Once the experimental parameters are known, the values of the implantation dose of Ti and both Ti + N particles on the carbon steel surface in question, are obtained when replacing them in the equation (5). The pulse duration and repetition frequency were established at 2.5 x 10-4 s and 30 Hz, respectively. The value of the ionic current is obtained from the area under the curve of the pulse discharge shown in figure 2. The ion-electron coefficients were obtained from those reported by J. R. Conrad et al. [24] for an AISI 304 steel cathode and an energy of 10 KeV (γ = 3.0). The results obtained from the model implemented to estimate the density of metallic and non-metallic implanted ions on an AISI/SAE 1020 carbon steel, are in agreement with those doses reported by other authors in the literature [17]–[23]. The values of the dose calculations implanted with Ti and the hybrid treatment Ti + N are shown in the table 1.

Table 1.
Calculation of implantation dose
Calculation of implantation dose


Source: Own elaboration

SRIM-TRIM Simulation Results

As to the simulation by using SRIM/TRIM, it was performed from an ions flux at 3.2 x 105 ions/cm2 and 7.2 x 105 ions/cm2 of Ti and N, respectively. Such magnitudes correspond to a certain implanted dose fraction or a theoretical ion density estimated in the previous numeral. Likewise, this calculation basis was also established in order to have a rough idea of the behavior of ions and not to extend in the calculation time during the simulation. Titanium and Nitrogen ions were accelerated perpendicularly onto the surface of a carbon steel at a 10 keV energy, obtaining trajectory and depth-concentration profiles of ionized species by electric arc (Ti) and by a hybrid treatment with high voltage pulsed discharges (Ti + N).

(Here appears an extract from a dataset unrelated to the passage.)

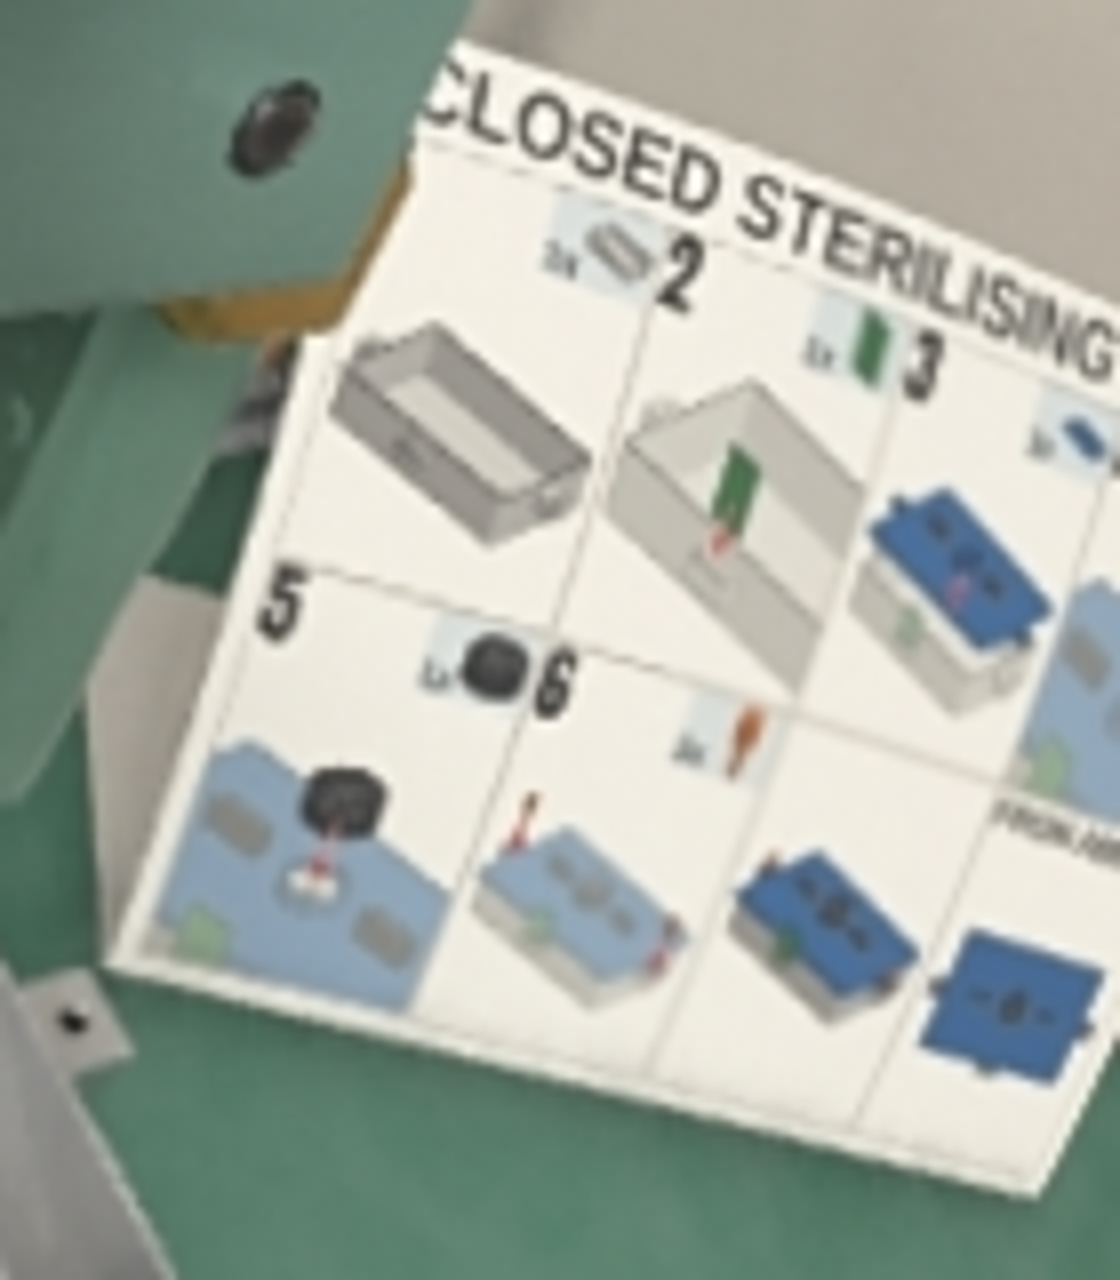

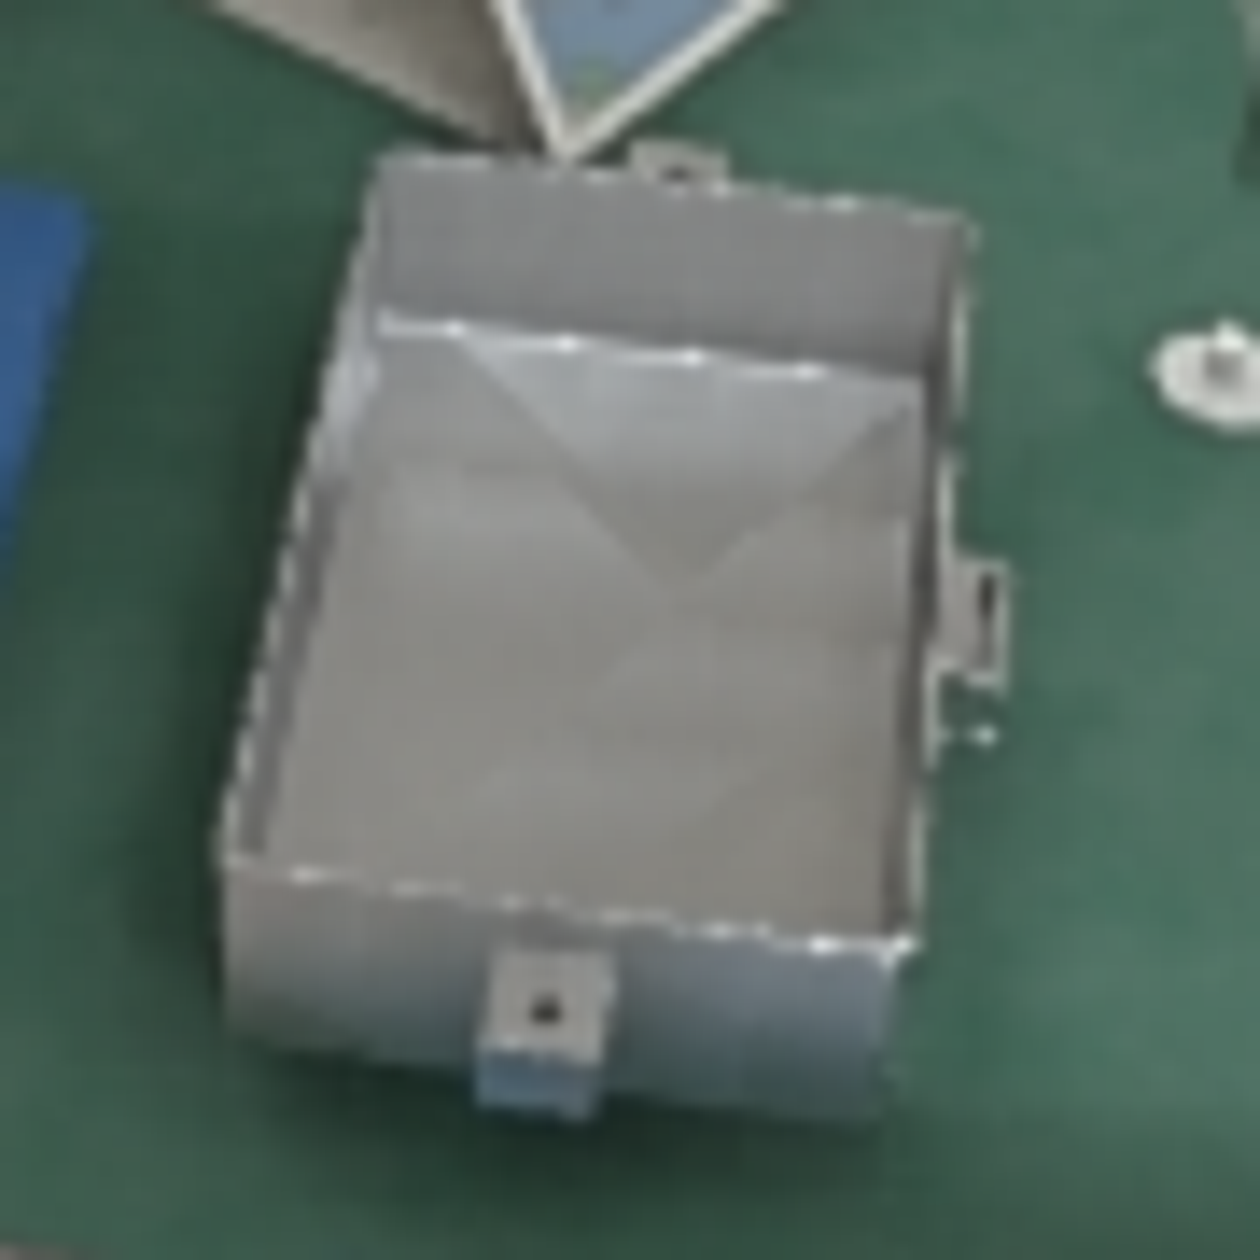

In figure 3 it is shown the distribution profile and the path of the Ti (figure 3a) and N (figure 3b) ions accelerated at a 10 keV voltage upon the surface of an AISI/SAE 1020 carbon steel whose elemental composition, an input variable required by the software, was based on the results obtained by optical emission spectroscopy in other works reported by Sanabria [25], [26]. It is observed the irregular trajectories due to the polycrystalline structure of the base material and the magnitude of the applied voltage; the path of implanted ions reaches depths in the material up to 300 Å for Ti molecules and 600 Å for N molecules. Likewise, in figure 3c and figure 3d, it is illustrated the 2D depth-concentration profiles of metallic and non-metallic ions implanted at 10 keV. It is noticed that the highest concentration of Ti and N ions were found at 99 Å (figure 3c) and 130 Å (figure 3d), respectively. This indicates that ionized Ti particles by electric arc will be located in the more superficial layers of the material, obtaining a greater concentration of metallic species in the outermost regions of the material compared with the non-metallic species in the hybrid treatment.

Concentration-depth profiles of (a) Ti and (b) N, and ions trajectory of (c) Ti and (d) N into a carbon steel target
Figure 3.
Concentration-depth profiles of (a) Ti and (b) N, and ions trajectory of (c) Ti and (d) N into a carbon steel target

















Source: Own elaboration

Surface Morphology Analysis

From the SEM photomicrograph of AISI/SAE 1020 steel surfaces in figure 4, is noticed a coating of Ti with multiple microdroplets, product of the non-ionized species (clusters formed during evaporation of the Ti cathode) and of the operating characteristics of the electric arc system implemented for evaporation of metals. Generally, the production of the microdroplets is due to the instability of the cathodic spot, which can be controlled from experimental parameters such as electric current as mentioned by Tsygankov et al. [27], [31]; Mussada and Patowari [28]; Parada et al. [29]; Valbuena et al. [30], and Dugar-Zhabon et al. [32].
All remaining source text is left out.